Vegan Hazelnut Cake
INGREDIENTS
- 250g ground hazelnuts*
- 150g spelt or buckwheat flour as gluten-free option
- 100 – 120g raw cane sugar
- 2 tsp baking powder
- 1 tsp cinnamon
- 1 pinch of salt
- 320ml Ecomil Sugar-free Hazelnut drink
- 4 tbsp maple syrup
For the drizzle:
- 70g dark chocolate, melted
- 3 tbsp roasted, chopped hazelnuts*
*For those who have a hazelnut allergy, you can of course substitute with ground almonds, Sugar-free Almond milk and roasted almonds on top!
INSTRUCTIONS
- Preheat the oven to 180°C.
- Combine all dry ingredients (ground hazelnuts, flour of choice, raw cane sugar, baking powder, cinnamon and salt) in a mixing bowl. Add the hazelnut drink and maple syrup and whisk until the batter is homogenous and without any remaining clumps.

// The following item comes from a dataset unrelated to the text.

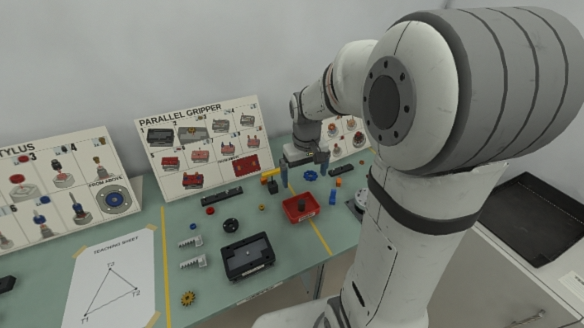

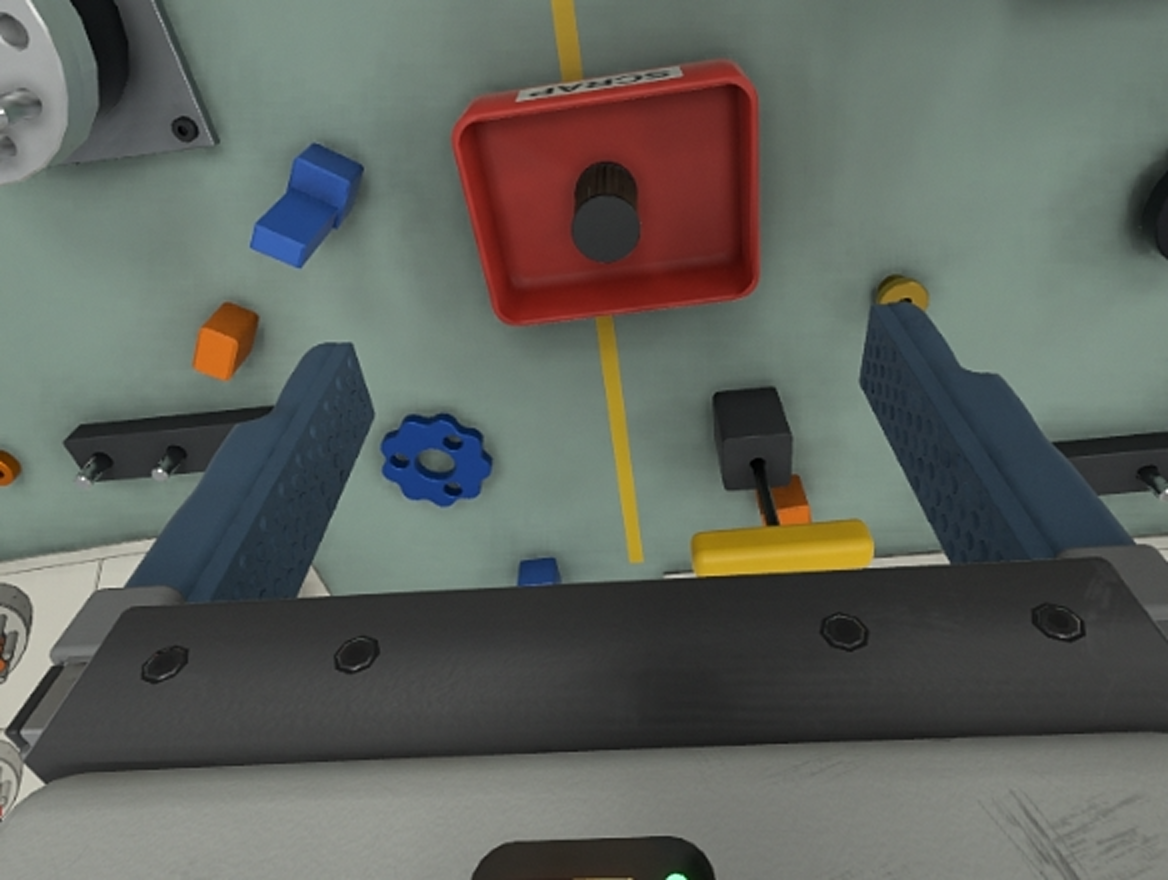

- Pour the mixture into a rectangular baking tin and bake for 45 – 50 min or until a knife comes out clean.
- Allow the cake to cool down before removing it from the cake tin and coat with melted chocolate and roasted hazelnuts if desired.
Tip: you can add on the top hazelnut butter, stirred fruits or yoghurt and granola to make it tastier!